Manual de radiojornalismo (2002) – Embora o título seja bem específico e até fuja de um foco de leitura mais generalista, seus autores – Heródoto Barbeiro e Paulo Rodolfo de Lima –, ambos experientes jornalistas da rádio CBN, trazem um guia essencial de termos para quem atua nas mais diversas áreas do jornalismo, de economia a esportes. Interessante para consulta, principalmente para estreantes que precisam de socorro em novas editorias.

Chatô – O rei do Brasil (1994) – Ler a biografia de Fernando Morais sobre o legendário Assis Chateaubriand (1892-1968) – dono do maior conglomerado da imprensa que o Brasil conheceu – parece uma missão ingrata, dado o tamanho da obra e a aglomeração de detalhes.

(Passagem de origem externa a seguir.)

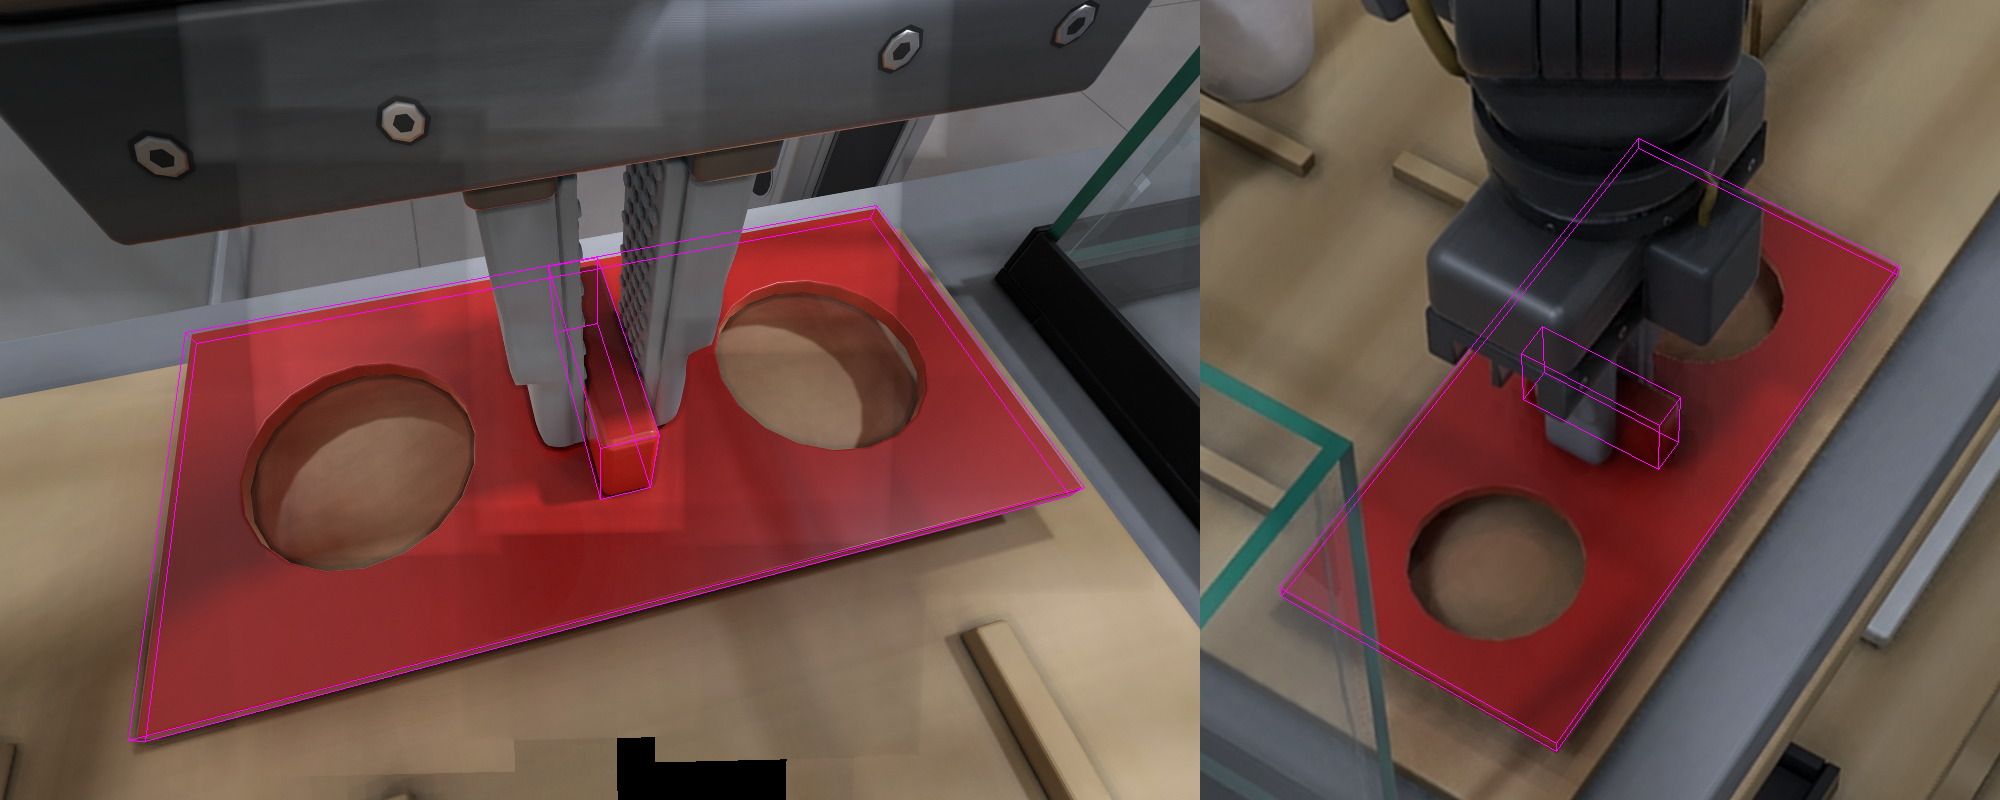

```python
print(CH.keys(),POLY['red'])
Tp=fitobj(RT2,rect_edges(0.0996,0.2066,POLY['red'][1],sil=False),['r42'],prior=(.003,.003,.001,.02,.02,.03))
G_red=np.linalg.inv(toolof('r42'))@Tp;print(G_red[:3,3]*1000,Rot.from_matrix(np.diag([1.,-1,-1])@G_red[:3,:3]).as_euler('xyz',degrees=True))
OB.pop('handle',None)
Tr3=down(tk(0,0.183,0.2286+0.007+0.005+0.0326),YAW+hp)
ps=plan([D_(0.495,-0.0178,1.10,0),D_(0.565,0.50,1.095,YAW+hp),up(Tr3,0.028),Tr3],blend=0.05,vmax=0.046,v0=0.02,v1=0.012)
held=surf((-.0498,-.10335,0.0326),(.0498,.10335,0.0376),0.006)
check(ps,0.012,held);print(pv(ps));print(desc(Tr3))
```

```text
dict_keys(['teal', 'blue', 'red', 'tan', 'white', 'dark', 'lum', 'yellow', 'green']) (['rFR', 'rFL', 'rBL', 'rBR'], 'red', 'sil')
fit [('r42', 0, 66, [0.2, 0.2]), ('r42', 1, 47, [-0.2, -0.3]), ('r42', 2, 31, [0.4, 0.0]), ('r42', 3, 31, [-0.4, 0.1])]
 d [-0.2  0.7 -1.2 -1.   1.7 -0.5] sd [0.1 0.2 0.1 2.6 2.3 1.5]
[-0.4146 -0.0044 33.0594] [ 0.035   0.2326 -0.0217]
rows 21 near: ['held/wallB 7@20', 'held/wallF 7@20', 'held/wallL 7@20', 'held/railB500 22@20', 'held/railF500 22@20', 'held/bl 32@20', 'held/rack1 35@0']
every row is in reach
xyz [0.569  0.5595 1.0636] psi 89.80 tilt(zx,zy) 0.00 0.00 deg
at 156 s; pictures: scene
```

Lido por muitos com desgosto, Chatô pode ser encarado por outra ótica: uma importante referência sobre a imprensa brasileira, pois recria não apenas a vida de um dos maiores empreendedores do ramo de comunicações, mas também fatos históricos como a era do rádio, a chegada da televisão na década de 50 e as mudanças econômicas e políticas que influenciaram a imprensa nacional.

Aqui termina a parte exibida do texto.